Malik Jackson was eager to talk about his coach at Birmingham High in Los Angeles.
“A huge impact,” he said. “My high school coach is the one who got me to start drinking water when I get up. Helps with digestion. Taught me all kinds of things. Gave me a ride from practice, really took an interest in me as a person and encouraged me.”
“I’ve bought in more and more into developing self-confidence, self respect, self esteem,” Ramsey said of his growth as an assistant for three years and now eleven a head coach. “’Look big picture down the road,’ I started to think. ‘What can you do to help with that, who these kids become?’ Maybe we can help make a better generation of young men.”

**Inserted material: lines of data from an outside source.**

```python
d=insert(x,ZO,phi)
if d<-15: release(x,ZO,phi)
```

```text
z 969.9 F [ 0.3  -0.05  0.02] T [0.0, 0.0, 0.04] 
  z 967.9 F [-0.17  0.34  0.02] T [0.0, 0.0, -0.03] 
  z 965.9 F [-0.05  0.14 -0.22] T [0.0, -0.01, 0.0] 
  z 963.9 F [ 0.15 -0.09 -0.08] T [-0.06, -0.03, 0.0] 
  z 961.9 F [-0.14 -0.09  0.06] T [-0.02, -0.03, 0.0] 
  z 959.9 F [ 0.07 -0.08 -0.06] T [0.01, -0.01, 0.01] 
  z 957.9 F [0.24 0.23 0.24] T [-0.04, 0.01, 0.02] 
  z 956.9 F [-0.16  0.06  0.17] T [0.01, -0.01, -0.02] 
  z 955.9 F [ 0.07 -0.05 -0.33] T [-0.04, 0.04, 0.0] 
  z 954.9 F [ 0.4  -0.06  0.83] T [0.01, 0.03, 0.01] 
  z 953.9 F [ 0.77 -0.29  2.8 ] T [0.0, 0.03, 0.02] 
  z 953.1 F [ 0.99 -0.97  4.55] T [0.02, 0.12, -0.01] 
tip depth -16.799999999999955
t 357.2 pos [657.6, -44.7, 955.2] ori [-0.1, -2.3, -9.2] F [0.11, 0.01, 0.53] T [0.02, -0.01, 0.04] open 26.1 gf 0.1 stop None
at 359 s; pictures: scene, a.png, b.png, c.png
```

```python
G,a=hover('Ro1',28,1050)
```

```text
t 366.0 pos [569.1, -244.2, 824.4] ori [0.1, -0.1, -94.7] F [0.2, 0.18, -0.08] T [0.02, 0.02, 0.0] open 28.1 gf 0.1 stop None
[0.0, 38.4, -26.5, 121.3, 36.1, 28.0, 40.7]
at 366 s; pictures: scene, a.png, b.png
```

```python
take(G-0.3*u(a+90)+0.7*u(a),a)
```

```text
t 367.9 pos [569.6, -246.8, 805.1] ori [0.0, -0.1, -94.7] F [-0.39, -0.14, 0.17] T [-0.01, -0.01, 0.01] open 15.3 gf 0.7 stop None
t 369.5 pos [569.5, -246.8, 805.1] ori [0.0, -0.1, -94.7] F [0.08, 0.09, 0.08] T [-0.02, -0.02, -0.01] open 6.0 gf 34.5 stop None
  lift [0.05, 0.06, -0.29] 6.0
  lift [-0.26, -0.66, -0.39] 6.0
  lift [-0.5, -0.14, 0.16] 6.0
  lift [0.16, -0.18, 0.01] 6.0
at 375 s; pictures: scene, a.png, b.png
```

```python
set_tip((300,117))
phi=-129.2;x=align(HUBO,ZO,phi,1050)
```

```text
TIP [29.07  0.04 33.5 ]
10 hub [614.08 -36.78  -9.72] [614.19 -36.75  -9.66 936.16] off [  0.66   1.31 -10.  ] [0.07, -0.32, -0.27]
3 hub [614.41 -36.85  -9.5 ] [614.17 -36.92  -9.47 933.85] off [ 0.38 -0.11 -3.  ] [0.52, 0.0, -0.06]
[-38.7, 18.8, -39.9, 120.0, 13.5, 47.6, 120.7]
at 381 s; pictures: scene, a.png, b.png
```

“My Coach, Butch Goncroff taught me a lot about organization and discipline.,” Myles Jack said of his time at Bellevue High in Bellevue, Washington. “The way he ran practice, the way he conducted himself. When I got to college, I was ahead of a lot of guys because of Coach. He set me up to be successful.”
“I don’t know, my coach saw something in me I didn’t see.” Patrick Omameh said of his time at St. Francis DeSales in Columbus, Ohio. (Yes, he went to Michigan) “I was like second string JV and he promoted me to a starter on varsity. I thought it was crazy but he saw something. I’ve always been tall, but he really worked with me and helped me a lot.”
While the stereotype of a football coach remains the hard-nosed, gruff taskmaster, Wiley and Ramsey say the reality now is quite the opposite. Football is a hard game and you have to want to be there, but the two coaches who got their teams to the state championship this year know it’s more than just blocking and tackling, x’s and o’s.
“It’s really gratifying when you see these kids grow up and make something of themselves,” Wiley said.
“We talk about accountability, perseverance and responsibility,” added Ramsey. “You never know what’s going on. Players might be dealing with a lot of negativity in their lives. You have to step up and be available.”